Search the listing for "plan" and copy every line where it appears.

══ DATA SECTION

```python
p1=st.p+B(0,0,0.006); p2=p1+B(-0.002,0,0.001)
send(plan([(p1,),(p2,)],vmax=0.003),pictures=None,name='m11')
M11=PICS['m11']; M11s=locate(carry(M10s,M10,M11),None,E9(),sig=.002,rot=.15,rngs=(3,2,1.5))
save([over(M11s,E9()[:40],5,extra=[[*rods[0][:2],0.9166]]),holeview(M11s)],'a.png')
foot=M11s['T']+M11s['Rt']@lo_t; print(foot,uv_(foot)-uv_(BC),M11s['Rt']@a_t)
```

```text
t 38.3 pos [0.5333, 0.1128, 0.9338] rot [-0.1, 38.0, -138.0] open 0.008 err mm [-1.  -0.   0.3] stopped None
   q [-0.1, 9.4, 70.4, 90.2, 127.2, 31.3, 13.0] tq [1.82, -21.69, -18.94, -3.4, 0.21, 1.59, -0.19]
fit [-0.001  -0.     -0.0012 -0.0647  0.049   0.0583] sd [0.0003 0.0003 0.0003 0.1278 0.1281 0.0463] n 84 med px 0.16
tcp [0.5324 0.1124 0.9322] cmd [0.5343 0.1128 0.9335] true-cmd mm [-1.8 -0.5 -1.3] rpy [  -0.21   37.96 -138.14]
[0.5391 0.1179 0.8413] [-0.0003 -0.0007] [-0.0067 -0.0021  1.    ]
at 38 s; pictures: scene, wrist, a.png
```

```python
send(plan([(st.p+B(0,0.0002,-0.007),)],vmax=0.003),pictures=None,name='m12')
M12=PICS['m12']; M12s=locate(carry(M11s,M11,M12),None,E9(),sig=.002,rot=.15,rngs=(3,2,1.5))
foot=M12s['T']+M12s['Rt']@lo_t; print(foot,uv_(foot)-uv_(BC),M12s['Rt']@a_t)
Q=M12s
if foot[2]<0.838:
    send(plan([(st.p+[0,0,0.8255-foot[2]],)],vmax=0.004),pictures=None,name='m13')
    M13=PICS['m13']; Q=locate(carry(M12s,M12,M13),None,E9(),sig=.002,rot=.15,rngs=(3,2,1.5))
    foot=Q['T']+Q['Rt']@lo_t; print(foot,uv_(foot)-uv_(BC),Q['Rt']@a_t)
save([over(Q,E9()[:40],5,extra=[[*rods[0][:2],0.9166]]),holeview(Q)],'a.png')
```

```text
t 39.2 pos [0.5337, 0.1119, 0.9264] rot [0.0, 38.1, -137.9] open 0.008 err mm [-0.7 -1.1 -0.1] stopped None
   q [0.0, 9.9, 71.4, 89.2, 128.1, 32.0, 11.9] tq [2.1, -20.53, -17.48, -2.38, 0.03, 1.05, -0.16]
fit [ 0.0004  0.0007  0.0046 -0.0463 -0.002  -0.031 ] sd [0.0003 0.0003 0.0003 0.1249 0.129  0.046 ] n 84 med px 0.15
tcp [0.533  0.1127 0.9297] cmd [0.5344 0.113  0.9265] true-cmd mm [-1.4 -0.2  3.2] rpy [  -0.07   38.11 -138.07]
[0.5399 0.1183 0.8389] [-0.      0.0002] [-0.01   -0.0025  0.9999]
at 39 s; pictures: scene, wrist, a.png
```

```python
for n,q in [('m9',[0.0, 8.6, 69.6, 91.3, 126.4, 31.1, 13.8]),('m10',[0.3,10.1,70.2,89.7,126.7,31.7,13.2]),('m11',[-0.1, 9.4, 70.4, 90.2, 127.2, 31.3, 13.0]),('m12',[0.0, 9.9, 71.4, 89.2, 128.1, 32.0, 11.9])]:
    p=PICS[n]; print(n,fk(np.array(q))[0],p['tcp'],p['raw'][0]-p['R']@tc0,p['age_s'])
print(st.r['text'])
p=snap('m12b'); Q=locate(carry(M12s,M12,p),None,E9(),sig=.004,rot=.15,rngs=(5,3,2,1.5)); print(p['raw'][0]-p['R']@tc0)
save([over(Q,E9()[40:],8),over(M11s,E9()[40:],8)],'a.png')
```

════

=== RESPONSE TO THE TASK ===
send(plan([(p1,),(p2,)],vmax=0.003),pictures=None,name='m11')
send(plan([(st.p+B(0,0.0002,-0.007),)],vmax=0.003),pictures=None,name='m12')
    send(plan([(st.p+[0,0,0.8255-foot[2]],)],vmax=0.004),pictures=None,name='m13')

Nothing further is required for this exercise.